An object thrown verticallly up from the ground passes the height 5 m twice in an interval of 10 s. What is its time of flight?

To solve the problem of an object thrown vertically upwards that passes the height of 5 m twice in an interval of 10 seconds, we can follow these steps: ### Step 1: Understanding the Motion The object is thrown upwards and will reach a maximum height before falling back down. The height of 5 m is crossed twice: once on the way up and once on the way down. The time interval between these two crossings is given as 10 seconds. ### Step 2: Time of Flight The total time of flight (T) for an object thrown vertically upwards can be calculated using the time it takes to reach the maximum height and the time it takes to return to the ground. Since the object takes the same amount of time to go up as it does to come down, the time to reach the maximum height is T/2. ### Step 3: Analyzing the Given Information Since the object passes the height of 5 m twice in 10 seconds, this means: - The time taken to go from the ground to 5 m (upwards) is T1. - The time taken to go from 5 m to the ground (downwards) is T2. - We know that T2 - T1 = 10 seconds. ### Step 4: Using the Equation of Motion Using the second equation of motion: \[ s = ut + \frac{1}{2}gt^2 \] where: - \( s \) is the displacement (5 m), - \( u \) is the initial velocity, - \( g \) is the acceleration due to gravity (approximately 9.81 m/s²), - \( t \) is the time taken to reach that height. For the upward motion to reach 5 m: \[ 5 = ut_1 - \frac{1}{2}gt_1^2 \] For the downward motion from 5 m back to the ground: \[ 5 = ut_2 - \frac{1}{2}gt_2^2 \] ### Step 5: Setting Up the Equations From the first equation: \[ ut_1 - \frac{1}{2}gt_1^2 = 5 \] From the second equation: \[ ut_2 - \frac{1}{2}gt_2^2 = 5 \] ### Step 6: Relating the Times Since the time interval between the two heights is 10 seconds: \[ t_2 - t_1 = 10 \] We can express \( t_2 \) in terms of \( t_1 \): \[ t_2 = t_1 + 10 \] ### Step 7: Solving the Equations Substituting \( t_2 \) into the second equation: \[ u(t_1 + 10) - \frac{1}{2}g(t_1 + 10)^2 = 5 \] Now we have two equations with two unknowns (u and t1).

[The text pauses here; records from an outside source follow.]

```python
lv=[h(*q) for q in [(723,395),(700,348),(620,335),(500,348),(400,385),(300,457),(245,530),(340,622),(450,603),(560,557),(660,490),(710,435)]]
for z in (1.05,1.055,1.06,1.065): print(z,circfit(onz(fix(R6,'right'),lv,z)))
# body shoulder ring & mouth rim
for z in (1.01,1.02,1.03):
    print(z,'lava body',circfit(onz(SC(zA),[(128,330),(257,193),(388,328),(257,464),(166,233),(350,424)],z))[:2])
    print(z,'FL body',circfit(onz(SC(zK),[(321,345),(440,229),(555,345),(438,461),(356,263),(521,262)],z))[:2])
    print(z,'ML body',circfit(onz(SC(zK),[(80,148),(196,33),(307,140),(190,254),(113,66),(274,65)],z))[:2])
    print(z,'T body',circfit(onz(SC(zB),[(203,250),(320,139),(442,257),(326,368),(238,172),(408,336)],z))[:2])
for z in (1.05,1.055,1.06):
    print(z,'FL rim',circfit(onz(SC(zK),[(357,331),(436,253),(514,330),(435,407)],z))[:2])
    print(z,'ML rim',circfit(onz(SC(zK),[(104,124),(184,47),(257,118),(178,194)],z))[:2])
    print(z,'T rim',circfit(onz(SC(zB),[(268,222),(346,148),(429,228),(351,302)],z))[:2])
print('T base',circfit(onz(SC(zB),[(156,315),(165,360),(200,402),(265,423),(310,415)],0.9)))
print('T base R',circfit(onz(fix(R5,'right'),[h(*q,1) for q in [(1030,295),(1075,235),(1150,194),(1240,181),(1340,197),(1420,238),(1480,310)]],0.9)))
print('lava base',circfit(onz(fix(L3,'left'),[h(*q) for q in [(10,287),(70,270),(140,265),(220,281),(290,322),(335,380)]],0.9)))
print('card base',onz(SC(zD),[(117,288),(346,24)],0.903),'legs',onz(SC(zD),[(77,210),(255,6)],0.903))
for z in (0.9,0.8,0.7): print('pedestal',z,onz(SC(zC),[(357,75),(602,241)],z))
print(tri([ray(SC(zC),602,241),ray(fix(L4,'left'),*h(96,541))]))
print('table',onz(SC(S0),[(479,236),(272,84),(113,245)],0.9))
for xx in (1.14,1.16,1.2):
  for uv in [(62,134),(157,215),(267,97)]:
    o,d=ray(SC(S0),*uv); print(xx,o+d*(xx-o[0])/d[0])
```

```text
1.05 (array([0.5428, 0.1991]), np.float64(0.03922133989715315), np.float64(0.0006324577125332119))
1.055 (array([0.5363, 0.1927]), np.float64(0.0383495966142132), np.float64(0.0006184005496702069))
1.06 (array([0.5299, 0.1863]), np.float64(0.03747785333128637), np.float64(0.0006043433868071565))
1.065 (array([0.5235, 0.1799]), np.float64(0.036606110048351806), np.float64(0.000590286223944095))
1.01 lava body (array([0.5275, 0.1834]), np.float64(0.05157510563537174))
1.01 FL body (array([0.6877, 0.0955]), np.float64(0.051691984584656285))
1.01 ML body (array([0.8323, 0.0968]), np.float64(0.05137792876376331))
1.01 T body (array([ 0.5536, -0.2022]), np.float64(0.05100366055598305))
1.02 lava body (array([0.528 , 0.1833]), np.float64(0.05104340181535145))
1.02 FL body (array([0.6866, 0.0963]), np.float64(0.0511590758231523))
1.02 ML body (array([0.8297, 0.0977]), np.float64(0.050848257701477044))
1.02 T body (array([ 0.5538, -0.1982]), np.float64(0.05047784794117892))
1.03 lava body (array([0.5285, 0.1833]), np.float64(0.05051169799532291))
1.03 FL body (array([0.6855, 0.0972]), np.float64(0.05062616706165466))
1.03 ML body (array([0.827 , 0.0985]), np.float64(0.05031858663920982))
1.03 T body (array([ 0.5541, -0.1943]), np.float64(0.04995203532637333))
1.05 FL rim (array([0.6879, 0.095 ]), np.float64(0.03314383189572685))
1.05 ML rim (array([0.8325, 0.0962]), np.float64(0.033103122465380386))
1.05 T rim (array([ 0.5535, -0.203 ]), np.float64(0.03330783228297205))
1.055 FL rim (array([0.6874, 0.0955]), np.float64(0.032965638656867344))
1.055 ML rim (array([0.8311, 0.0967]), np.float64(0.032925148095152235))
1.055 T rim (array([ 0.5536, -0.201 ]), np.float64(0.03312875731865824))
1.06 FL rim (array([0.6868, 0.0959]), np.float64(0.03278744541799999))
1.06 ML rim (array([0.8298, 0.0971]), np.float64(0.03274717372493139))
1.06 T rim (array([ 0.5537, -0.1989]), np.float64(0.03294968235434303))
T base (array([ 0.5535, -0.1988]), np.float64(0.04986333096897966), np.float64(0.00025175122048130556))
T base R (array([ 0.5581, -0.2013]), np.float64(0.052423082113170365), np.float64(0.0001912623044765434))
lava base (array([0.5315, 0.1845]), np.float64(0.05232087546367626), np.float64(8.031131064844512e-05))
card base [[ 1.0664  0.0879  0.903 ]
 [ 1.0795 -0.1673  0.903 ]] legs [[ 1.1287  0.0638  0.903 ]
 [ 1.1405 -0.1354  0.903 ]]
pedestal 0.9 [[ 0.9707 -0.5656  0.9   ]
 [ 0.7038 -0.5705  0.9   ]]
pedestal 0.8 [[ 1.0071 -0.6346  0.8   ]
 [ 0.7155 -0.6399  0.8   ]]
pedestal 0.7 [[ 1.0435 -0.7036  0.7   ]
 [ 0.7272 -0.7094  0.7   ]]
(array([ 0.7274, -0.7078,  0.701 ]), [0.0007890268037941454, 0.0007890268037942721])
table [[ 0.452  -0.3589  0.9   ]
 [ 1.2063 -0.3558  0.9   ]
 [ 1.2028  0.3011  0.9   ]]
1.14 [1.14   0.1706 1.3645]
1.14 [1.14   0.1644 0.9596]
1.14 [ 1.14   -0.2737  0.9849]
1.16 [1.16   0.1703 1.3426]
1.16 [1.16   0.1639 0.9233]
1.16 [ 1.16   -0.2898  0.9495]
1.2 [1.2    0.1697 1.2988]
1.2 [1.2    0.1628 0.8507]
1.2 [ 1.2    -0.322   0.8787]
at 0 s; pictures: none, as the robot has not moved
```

We can solve these equations simultaneously to find the values of u and t1. ### Step 8: Finding Total Time of Flight The total time of flight \( T \) is given by: \[ T = t_1 + t_2 = t_1 + (t_1 + 10) = 2t_1 + 10 \] ### Conclusion By solving the equations, we can find the value of \( t_1 \) and subsequently calculate the total time of flight \( T \).